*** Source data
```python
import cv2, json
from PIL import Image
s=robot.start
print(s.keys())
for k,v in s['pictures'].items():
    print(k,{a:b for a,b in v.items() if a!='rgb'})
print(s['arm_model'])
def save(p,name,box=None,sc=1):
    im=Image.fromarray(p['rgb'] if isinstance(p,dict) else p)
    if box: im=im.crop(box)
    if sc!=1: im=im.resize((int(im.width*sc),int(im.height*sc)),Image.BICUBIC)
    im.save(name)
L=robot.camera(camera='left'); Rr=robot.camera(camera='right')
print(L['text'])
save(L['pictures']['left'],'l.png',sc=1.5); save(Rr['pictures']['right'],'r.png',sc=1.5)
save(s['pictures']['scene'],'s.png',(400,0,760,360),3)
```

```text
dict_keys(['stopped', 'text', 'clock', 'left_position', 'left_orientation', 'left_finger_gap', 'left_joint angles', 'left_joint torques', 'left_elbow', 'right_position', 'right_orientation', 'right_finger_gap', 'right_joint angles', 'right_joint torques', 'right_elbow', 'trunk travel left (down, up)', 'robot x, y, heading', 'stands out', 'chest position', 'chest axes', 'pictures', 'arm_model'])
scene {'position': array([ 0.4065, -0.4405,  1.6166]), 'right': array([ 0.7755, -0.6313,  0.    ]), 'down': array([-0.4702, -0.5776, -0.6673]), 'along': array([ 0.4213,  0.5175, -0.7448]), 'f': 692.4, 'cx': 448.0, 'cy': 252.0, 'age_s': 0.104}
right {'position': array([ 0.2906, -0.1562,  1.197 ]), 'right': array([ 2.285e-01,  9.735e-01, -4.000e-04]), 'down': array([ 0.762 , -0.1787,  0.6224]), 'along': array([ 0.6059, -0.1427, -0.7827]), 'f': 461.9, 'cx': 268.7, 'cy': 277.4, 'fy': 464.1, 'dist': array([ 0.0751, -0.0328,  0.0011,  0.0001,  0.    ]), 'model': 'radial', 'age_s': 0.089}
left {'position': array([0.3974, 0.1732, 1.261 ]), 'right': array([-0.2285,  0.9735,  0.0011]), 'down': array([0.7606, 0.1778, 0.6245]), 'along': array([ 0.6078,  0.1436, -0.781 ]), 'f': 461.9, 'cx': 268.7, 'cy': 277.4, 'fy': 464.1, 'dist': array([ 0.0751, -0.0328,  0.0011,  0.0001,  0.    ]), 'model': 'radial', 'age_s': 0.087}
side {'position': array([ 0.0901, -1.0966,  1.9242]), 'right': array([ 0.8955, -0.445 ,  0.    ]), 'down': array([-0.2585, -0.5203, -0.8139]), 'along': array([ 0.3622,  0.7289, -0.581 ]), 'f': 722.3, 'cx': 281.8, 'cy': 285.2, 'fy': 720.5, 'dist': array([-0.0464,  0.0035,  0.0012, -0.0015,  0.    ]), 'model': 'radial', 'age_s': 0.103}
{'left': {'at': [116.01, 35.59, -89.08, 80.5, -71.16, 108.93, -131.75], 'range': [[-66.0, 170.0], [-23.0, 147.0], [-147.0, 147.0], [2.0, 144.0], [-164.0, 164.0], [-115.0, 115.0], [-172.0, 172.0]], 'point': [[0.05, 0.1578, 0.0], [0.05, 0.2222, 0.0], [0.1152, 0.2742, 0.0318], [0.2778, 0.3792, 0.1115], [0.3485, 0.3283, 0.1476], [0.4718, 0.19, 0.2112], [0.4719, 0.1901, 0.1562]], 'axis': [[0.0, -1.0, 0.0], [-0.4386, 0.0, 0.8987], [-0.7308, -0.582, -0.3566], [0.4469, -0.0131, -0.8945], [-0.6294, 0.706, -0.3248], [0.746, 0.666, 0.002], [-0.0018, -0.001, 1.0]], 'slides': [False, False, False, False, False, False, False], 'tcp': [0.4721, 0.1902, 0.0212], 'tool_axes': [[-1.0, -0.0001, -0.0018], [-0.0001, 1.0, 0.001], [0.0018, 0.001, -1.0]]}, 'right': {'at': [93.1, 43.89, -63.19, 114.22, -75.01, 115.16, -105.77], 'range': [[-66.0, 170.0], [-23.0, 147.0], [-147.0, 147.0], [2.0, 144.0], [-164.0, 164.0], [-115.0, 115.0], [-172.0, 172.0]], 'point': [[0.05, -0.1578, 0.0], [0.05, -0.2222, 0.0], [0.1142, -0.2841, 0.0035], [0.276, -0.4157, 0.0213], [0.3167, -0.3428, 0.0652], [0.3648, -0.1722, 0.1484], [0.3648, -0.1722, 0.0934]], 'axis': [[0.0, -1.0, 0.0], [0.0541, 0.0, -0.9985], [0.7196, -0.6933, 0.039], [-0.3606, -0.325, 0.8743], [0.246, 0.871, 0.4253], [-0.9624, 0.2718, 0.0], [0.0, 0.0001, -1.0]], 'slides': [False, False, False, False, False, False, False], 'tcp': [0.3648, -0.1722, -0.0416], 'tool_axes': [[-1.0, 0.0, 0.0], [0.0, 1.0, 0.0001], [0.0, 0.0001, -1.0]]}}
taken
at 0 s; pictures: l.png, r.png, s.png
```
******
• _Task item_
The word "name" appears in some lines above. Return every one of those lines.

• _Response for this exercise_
def save(p,name,box=None,sc=1):
    im.save(name)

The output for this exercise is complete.